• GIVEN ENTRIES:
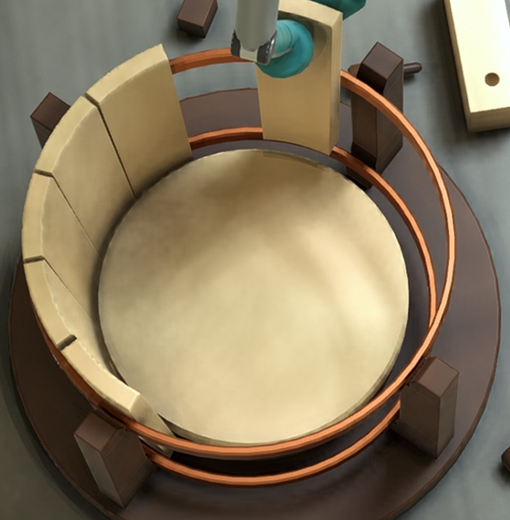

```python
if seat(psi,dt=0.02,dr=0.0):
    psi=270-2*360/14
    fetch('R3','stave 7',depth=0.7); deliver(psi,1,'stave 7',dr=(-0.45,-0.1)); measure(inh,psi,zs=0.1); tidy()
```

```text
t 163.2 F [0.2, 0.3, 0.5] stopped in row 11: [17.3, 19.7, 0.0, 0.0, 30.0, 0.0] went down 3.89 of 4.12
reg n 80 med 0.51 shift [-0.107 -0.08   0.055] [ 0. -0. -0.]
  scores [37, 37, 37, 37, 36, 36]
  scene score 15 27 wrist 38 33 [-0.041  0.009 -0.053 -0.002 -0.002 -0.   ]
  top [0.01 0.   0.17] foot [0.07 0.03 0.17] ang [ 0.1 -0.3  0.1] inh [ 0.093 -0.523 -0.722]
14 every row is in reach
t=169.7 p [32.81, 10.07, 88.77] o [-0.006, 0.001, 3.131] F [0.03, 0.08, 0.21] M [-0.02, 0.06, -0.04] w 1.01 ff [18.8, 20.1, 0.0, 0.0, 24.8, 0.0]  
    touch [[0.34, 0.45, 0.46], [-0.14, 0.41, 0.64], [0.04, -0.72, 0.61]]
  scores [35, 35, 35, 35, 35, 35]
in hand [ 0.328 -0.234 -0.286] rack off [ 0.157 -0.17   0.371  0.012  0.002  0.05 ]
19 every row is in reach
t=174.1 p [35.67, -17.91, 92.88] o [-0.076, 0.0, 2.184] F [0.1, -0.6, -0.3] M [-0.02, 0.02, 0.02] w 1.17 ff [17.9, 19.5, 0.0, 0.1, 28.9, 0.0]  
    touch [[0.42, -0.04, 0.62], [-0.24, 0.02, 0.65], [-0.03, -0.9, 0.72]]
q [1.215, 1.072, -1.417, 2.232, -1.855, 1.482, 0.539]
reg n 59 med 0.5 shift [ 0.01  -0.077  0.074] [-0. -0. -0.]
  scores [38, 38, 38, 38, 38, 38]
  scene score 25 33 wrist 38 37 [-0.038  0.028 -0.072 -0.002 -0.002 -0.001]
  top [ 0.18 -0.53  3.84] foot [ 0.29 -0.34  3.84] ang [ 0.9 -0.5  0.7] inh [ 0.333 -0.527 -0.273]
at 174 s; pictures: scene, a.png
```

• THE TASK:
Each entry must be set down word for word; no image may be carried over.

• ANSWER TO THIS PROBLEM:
```python
if seat(psi,dt=0.02,dr=0.0):
    psi=270-2*360/14
    fetch('R3','stave 7',depth=0.7); deliver(psi,1,'stave 7',dr=(-0.45,-0.1)); measure(inh,psi,zs=0.1); tidy()
```

```text
t 163.2 F [0.2, 0.3, 0.5] stopped in row 11: [17.3, 19.7, 0.0, 0.0, 30.0, 0.0] went down 3.89 of 4.12
reg n 80 med 0.51 shift [-0.107 -0.08   0.055] [ 0. -0. -0.]
  scores [37, 37, 37, 37, 36, 36]
  scene score 15 27 wrist 38 33 [-0.041  0.009 -0.053 -0.002 -0.002 -0.   ]
  top [0.01 0.   0.17] foot [0.07 0.03 0.17] ang [ 0.1 -0.3  0.1] inh [ 0.093 -0.523 -0.722]
14 every row is in reach
t=169.7 p [32.81, 10.07, 88.77] o [-0.006, 0.001, 3.131] F [0.03, 0.08, 0.21] M [-0.02, 0.06, -0.04] w 1.01 ff [18.8, 20.1, 0.0, 0.0, 24.8, 0.0]  
    touch [[0.34, 0.45, 0.46], [-0.14, 0.41, 0.64], [0.04, -0.72, 0.61]]
  scores [35, 35, 35, 35, 35, 35]
in hand [ 0.328 -0.234 -0.286] rack off [ 0.157 -0.17   0.371  0.012  0.002  0.05 ]
19 every row is in reach
t=174.1 p [35.67, -17.91, 92.88] o [-0.076, 0.0, 2.184] F [0.1, -0.6, -0.3] M [-0.02, 0.02, 0.02] w 1.17 ff [17.9, 19.5, 0.0, 0.1, 28.9, 0.0]  
    touch [[0.42, -0.04, 0.62], [-0.24, 0.02, 0.65], [-0.03, -0.9, 0.72]]
q [1.215, 1.072, -1.417, 2.232, -1.855, 1.482, 0.539]
reg n 59 med 0.5 shift [ 0.01  -0.077  0.074] [-0. -0. -0.]
  scores [38, 38, 38, 38, 38, 38]
  scene score 25 33 wrist 38 37 [-0.038  0.028 -0.072 -0.002 -0.002 -0.001]
  top [ 0.18 -0.53  3.84] foot [ 0.29 -0.34  3.84] ang [ 0.9 -0.5  0.7] inh [ 0.333 -0.527 -0.273]
at 174 s; pictures: scene, a.png
```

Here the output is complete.